On impeachment, Kevin McCarthy went against his word and DOJ guidance

Speaker Kevin McCarthy walked into an impeachment trap left by Trump’s DOJ

"If Kevin McCarthy believes Trump's 2019 impeachment was illegitimate, then there's no way he can believe otherwise about an impeachment inquiry of Biden.

Speaker of the House Kevin McCarthy, R-Calif., former President Donald Trump.

Kevin McCarthy’s decision to unilaterally launch an impeachment inquiry into President Joe Biden this week is an incredible lesson in doing your homework.

According to Politico, in 2020, the Donald Trump-led Justice Department formally declared that impeachment inquiries are invalid unless the entire chamber takes formal votes to authorize them. As the head of the Justice Department’s Office of Legal Counsel wrote at the time, “[W]e conclude that the House must expressly authorize a committee to conduct an impeachment investigation and to use compulsory process in that investigation before the committee may compel the production of documents or testimony.”
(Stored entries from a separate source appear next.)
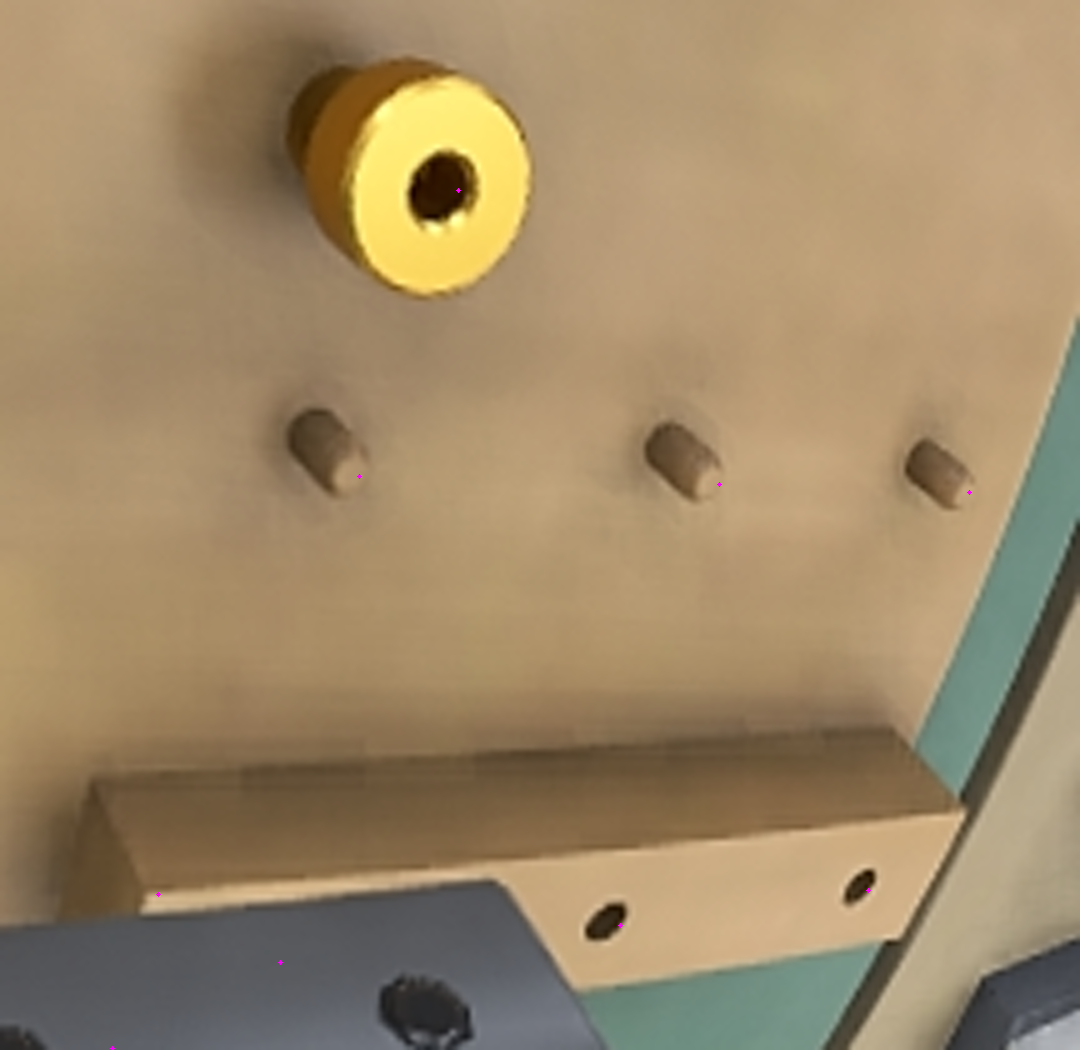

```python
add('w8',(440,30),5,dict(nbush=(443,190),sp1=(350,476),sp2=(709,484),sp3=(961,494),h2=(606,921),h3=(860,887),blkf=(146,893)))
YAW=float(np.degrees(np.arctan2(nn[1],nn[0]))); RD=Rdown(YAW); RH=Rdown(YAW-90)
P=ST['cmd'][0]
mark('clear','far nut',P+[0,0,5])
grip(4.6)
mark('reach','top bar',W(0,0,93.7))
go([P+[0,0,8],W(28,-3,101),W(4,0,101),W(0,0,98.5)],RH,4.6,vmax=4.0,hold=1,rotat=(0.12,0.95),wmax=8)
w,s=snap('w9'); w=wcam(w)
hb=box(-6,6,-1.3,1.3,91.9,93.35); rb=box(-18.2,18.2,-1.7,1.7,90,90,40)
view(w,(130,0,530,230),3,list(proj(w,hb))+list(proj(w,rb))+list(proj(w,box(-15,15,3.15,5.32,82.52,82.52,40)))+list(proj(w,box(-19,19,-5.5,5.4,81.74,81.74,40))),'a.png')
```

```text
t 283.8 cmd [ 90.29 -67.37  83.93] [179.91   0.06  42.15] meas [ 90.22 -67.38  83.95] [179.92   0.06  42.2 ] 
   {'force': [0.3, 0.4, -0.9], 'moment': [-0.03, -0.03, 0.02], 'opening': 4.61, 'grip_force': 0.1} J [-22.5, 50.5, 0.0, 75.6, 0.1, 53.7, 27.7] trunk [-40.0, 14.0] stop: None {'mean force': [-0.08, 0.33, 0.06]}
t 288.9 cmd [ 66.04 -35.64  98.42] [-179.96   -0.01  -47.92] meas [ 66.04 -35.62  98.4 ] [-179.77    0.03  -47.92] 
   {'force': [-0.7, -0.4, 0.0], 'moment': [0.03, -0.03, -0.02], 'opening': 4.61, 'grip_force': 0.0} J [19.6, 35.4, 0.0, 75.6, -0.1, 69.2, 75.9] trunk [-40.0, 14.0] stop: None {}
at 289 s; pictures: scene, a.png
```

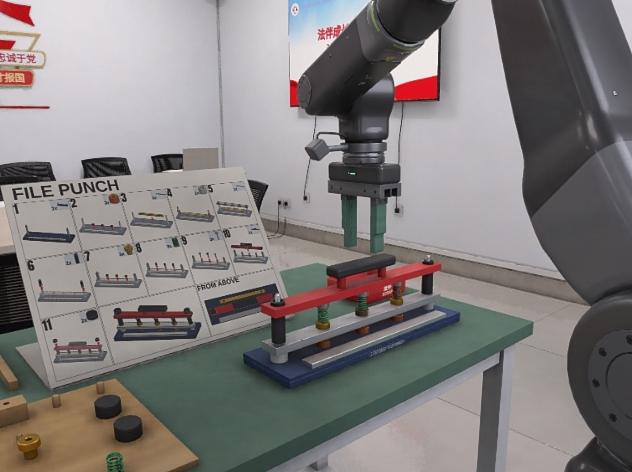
Importantly, the Politico article also notes that the House GOP’s impending inquiry into Biden “is expected to feature significant scrutiny of actions taken by the Justice Department, FBI and IRS in relation to its investigation of Biden’s son Hunter and his foreign business dealings. All three agencies would be bound by the OLC opinion.” In other words, McCarthy’s decision to barrel forward ignores the guidance put in place just a few years ago by Republicans. It’s the sort of self-defeating, chaotic revelation that has come to define McCarthy’s tenure as speaker.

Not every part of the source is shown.